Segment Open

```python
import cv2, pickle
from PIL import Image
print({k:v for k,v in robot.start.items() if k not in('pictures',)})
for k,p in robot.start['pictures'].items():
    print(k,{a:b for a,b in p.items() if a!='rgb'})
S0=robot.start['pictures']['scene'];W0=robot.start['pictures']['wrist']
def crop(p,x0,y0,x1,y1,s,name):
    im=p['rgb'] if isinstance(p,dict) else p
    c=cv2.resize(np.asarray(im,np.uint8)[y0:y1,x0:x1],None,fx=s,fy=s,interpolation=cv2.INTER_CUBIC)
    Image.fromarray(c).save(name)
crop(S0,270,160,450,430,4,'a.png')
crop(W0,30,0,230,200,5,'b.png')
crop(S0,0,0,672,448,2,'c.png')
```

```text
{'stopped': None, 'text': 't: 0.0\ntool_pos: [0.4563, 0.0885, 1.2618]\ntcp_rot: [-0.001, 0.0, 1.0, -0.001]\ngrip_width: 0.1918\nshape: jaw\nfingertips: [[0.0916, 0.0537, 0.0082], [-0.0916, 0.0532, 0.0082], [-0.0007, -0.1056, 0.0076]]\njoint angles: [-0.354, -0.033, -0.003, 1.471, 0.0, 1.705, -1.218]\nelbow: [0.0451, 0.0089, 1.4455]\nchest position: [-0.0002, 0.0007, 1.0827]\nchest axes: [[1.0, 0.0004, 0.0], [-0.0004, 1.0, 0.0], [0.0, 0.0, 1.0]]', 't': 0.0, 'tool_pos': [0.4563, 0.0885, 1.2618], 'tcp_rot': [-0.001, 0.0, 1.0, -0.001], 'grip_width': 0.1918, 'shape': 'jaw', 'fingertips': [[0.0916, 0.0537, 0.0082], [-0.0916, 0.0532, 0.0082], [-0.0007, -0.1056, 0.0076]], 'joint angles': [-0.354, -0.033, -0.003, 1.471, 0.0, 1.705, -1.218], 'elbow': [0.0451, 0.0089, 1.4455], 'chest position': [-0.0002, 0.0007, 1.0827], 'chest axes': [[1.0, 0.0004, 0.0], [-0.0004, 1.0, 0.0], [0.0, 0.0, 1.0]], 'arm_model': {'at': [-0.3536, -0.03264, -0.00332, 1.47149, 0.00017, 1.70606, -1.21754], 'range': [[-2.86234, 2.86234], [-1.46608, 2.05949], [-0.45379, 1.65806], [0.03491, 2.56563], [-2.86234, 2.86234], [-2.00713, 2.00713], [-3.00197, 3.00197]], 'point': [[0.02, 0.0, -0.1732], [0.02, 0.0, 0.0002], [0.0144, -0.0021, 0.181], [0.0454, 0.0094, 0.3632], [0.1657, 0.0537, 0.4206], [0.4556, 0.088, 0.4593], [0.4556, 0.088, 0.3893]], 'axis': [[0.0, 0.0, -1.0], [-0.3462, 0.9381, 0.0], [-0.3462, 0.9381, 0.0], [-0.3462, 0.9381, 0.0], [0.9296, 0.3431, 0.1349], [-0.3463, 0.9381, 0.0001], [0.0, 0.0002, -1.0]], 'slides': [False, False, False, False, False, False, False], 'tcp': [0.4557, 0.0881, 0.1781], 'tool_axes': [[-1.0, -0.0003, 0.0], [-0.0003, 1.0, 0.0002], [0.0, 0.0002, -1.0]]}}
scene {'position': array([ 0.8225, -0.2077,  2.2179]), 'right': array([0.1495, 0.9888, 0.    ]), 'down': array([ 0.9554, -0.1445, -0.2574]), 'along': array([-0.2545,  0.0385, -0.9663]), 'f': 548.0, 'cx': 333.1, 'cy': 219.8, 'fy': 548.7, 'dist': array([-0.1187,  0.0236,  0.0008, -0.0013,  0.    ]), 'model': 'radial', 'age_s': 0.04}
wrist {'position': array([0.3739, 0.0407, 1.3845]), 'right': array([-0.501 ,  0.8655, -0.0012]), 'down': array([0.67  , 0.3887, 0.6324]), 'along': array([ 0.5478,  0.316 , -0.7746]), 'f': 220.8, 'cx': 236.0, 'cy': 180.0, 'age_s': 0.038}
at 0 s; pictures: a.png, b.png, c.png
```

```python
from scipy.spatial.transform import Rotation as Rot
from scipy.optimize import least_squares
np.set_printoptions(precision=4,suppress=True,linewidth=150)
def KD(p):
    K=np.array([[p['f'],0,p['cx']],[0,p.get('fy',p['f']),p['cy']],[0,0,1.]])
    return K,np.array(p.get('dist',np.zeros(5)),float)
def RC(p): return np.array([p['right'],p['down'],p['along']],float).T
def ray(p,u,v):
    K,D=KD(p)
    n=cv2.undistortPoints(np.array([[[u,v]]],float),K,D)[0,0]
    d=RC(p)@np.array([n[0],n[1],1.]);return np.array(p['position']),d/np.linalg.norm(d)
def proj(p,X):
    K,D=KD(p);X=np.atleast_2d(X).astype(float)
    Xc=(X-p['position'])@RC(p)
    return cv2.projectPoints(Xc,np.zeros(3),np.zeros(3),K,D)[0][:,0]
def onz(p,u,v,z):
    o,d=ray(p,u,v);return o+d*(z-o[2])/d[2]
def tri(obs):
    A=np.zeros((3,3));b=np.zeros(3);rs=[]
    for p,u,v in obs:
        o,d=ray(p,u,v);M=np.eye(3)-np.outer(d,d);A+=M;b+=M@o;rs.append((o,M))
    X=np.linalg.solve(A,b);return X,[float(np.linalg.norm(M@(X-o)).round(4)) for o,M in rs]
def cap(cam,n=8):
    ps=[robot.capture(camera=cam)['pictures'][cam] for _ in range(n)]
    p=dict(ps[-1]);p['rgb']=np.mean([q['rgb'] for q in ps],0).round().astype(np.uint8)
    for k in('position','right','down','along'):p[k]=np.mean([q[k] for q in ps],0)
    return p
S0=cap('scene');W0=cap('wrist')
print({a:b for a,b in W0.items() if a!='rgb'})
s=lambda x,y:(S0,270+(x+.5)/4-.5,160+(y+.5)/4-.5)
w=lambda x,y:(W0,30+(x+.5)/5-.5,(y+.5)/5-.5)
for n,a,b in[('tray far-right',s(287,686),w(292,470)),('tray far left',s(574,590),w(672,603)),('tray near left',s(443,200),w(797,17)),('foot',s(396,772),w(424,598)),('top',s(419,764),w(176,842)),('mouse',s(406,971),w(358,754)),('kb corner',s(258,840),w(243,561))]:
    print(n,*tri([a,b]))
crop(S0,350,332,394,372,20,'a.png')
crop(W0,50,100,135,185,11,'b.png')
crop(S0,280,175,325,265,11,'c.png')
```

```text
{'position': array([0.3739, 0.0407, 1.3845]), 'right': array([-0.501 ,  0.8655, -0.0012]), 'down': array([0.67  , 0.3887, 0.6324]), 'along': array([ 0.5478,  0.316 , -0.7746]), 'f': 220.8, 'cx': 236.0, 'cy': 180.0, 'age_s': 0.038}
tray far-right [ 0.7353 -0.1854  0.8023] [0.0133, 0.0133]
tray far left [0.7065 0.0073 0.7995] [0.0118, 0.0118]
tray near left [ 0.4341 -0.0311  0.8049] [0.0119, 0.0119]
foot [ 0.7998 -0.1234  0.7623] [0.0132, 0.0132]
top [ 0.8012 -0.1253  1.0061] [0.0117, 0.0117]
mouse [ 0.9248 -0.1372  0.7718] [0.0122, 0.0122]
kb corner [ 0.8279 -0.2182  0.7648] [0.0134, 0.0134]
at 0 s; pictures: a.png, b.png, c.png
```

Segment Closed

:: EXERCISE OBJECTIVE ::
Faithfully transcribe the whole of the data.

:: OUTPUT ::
```python
import cv2, pickle
from PIL import Image
print({k:v for k,v in robot.start.items() if k not in('pictures',)})
for k,p in robot.start['pictures'].items():
    print(k,{a:b for a,b in p.items() if a!='rgb'})
S0=robot.start['pictures']['scene'];W0=robot.start['pictures']['wrist']
def crop(p,x0,y0,x1,y1,s,name):
    im=p['rgb'] if isinstance(p,dict) else p
    c=cv2.resize(np.asarray(im,np.uint8)[y0:y1,x0:x1],None,fx=s,fy=s,interpolation=cv2.INTER_CUBIC)
    Image.fromarray(c).save(name)
crop(S0,270,160,450,430,4,'a.png')
crop(W0,30,0,230,200,5,'b.png')
crop(S0,0,0,672,448,2,'c.png')
```

```text
{'stopped': None, 'text': 't: 0.0\ntool_pos: [0.4563, 0.0885, 1.2618]\ntcp_rot: [-0.001, 0.0, 1.0, -0.001]\ngrip_width: 0.1918\nshape: jaw\nfingertips: [[0.0916, 0.0537, 0.0082], [-0.0916, 0.0532, 0.0082], [-0.0007, -0.1056, 0.0076]]\njoint angles: [-0.354, -0.033, -0.003, 1.471, 0.0, 1.705, -1.218]\nelbow: [0.0451, 0.0089, 1.4455]\nchest position: [-0.0002, 0.0007, 1.0827]\nchest axes: [[1.0, 0.0004, 0.0], [-0.0004, 1.0, 0.0], [0.0, 0.0, 1.0]]', 't': 0.0, 'tool_pos': [0.4563, 0.0885, 1.2618], 'tcp_rot': [-0.001, 0.0, 1.0, -0.001], 'grip_width': 0.1918, 'shape': 'jaw', 'fingertips': [[0.0916, 0.0537, 0.0082], [-0.0916, 0.0532, 0.0082], [-0.0007, -0.1056, 0.0076]], 'joint angles': [-0.354, -0.033, -0.003, 1.471, 0.0, 1.705, -1.218], 'elbow': [0.0451, 0.0089, 1.4455], 'chest position': [-0.0002, 0.0007, 1.0827], 'chest axes': [[1.0, 0.0004, 0.0], [-0.0004, 1.0, 0.0], [0.0, 0.0, 1.0]], 'arm_model': {'at': [-0.3536, -0.03264, -0.00332, 1.47149, 0.00017, 1.70606, -1.21754], 'range': [[-2.86234, 2.86234], [-1.46608, 2.05949], [-0.45379, 1.65806], [0.03491, 2.56563], [-2.86234, 2.86234], [-2.00713, 2.00713], [-3.00197, 3.00197]], 'point': [[0.02, 0.0, -0.1732], [0.02, 0.0, 0.0002], [0.0144, -0.0021, 0.181], [0.0454, 0.0094, 0.3632], [0.1657, 0.0537, 0.4206], [0.4556, 0.088, 0.4593], [0.4556, 0.088, 0.3893]], 'axis': [[0.0, 0.0, -1.0], [-0.3462, 0.9381, 0.0], [-0.3462, 0.9381, 0.0], [-0.3462, 0.9381, 0.0], [0.9296, 0.3431, 0.1349], [-0.3463, 0.9381, 0.0001], [0.0, 0.0002, -1.0]], 'slides': [False, False, False, False, False, False, False], 'tcp': [0.4557, 0.0881, 0.1781], 'tool_axes': [[-1.0, -0.0003, 0.0], [-0.0003, 1.0, 0.0002], [0.0, 0.0002, -1.0]]}}
scene {'position': array([ 0.8225, -0.2077,  2.2179]), 'right': array([0.1495, 0.9888, 0.    ]), 'down': array([ 0.9554, -0.1445, -0.2574]), 'along': array([-0.2545,  0.0385, -0.9663]), 'f': 548.0, 'cx': 333.1, 'cy': 219.8, 'fy': 548.7, 'dist': array([-0.1187,  0.0236,  0.0008, -0.0013,  0.    ]), 'model': 'radial', 'age_s': 0.04}
wrist {'position': array([0.3739, 0.0407, 1.3845]), 'right': array([-0.501 ,  0.8655, -0.0012]), 'down': array([0.67  , 0.3887, 0.6324]), 'along': array([ 0.5478,  0.316 , -0.7746]), 'f': 220.8, 'cx': 236.0, 'cy': 180.0, 'age_s': 0.038}
at 0 s; pictures: a.png, b.png, c.png
```

```python
from scipy.spatial.transform import Rotation as Rot
from scipy.optimize import least_squares
np.set_printoptions(precision=4,suppress=True,linewidth=150)
def KD(p):
    K=np.array([[p['f'],0,p['cx']],[0,p.get('fy',p['f']),p['cy']],[0,0,1.]])
    return K,np.array(p.get('dist',np.zeros(5)),float)
def RC(p): return np.array([p['right'],p['down'],p['along']],float).T
def ray(p,u,v):
    K,D=KD(p)
    n=cv2.undistortPoints(np.array([[[u,v]]],float),K,D)[0,0]
    d=RC(p)@np.array([n[0],n[1],1.]);return np.array(p['position']),d/np.linalg.norm(d)
def proj(p,X):
    K,D=KD(p);X=np.atleast_2d(X).astype(float)
    Xc=(X-p['position'])@RC(p)
    return cv2.projectPoints(Xc,np.zeros(3),np.zeros(3),K,D)[0][:,0]
def onz(p,u,v,z):
    o,d=ray(p,u,v);return o+d*(z-o[2])/d[2]
def tri(obs):
    A=np.zeros((3,3));b=np.zeros(3);rs=[]
    for p,u,v in obs:
        o,d=ray(p,u,v);M=np.eye(3)-np.outer(d,d);A+=M;b+=M@o;rs.append((o,M))
    X=np.linalg.solve(A,b);return X,[float(np.linalg.norm(M@(X-o)).round(4)) for o,M in rs]
def cap(cam,n=8):
    ps=[robot.capture(camera=cam)['pictures'][cam] for _ in range(n)]
    p=dict(ps[-1]);p['rgb']=np.mean([q['rgb'] for q in ps],0).round().astype(np.uint8)
    for k in('position','right','down','along'):p[k]=np.mean([q[k] for q in ps],0)
    return p
S0=cap('scene');W0=cap('wrist')
print({a:b for a,b in W0.items() if a!='rgb'})
s=lambda x,y:(S0,270+(x+.5)/4-.5,160+(y+.5)/4-.5)
w=lambda x,y:(W0,30+(x+.5)/5-.5,(y+.5)/5-.5)
for n,a,b in[('tray far-right',s(287,686),w(292,470)),('tray far left',s(574,590),w(672,603)),('tray near left',s(443,200),w(797,17)),('foot',s(396,772),w(424,598)),('top',s(419,764),w(176,842)),('mouse',s(406,971),w(358,754)),('kb corner',s(258,840),w(243,561))]:
    print(n,*tri([a,b]))
crop(S0,350,332,394,372,20,'a.png')
crop(W0,50,100,135,185,11,'b.png')
crop(S0,280,175,325,265,11,'c.png')
```

```text
{'position': array([0.3739, 0.0407, 1.3845]), 'right': array([-0.501 ,  0.8655, -0.0012]), 'down': array([0.67  , 0.3887, 0.6324]), 'along': array([ 0.5478,  0.316 , -0.7746]), 'f': 220.8, 'cx': 236.0, 'cy': 180.0, 'age_s': 0.038}
tray far-right [ 0.7353 -0.1854  0.8023] [0.0133, 0.0133]
tray far left [0.7065 0.0073 0.7995] [0.0118, 0.0118]
tray near left [ 0.4341 -0.0311  0.8049] [0.0119, 0.0119]
foot [ 0.7998 -0.1234  0.7623] [0.0132, 0.0132]
top [ 0.8012 -0.1253  1.0061] [0.0117, 0.0117]
mouse [ 0.9248 -0.1372  0.7718] [0.0122, 0.0122]
kb corner [ 0.8279 -0.2182  0.7648] [0.0134, 0.0134]
at 0 s; pictures: a.png, b.png, c.png
```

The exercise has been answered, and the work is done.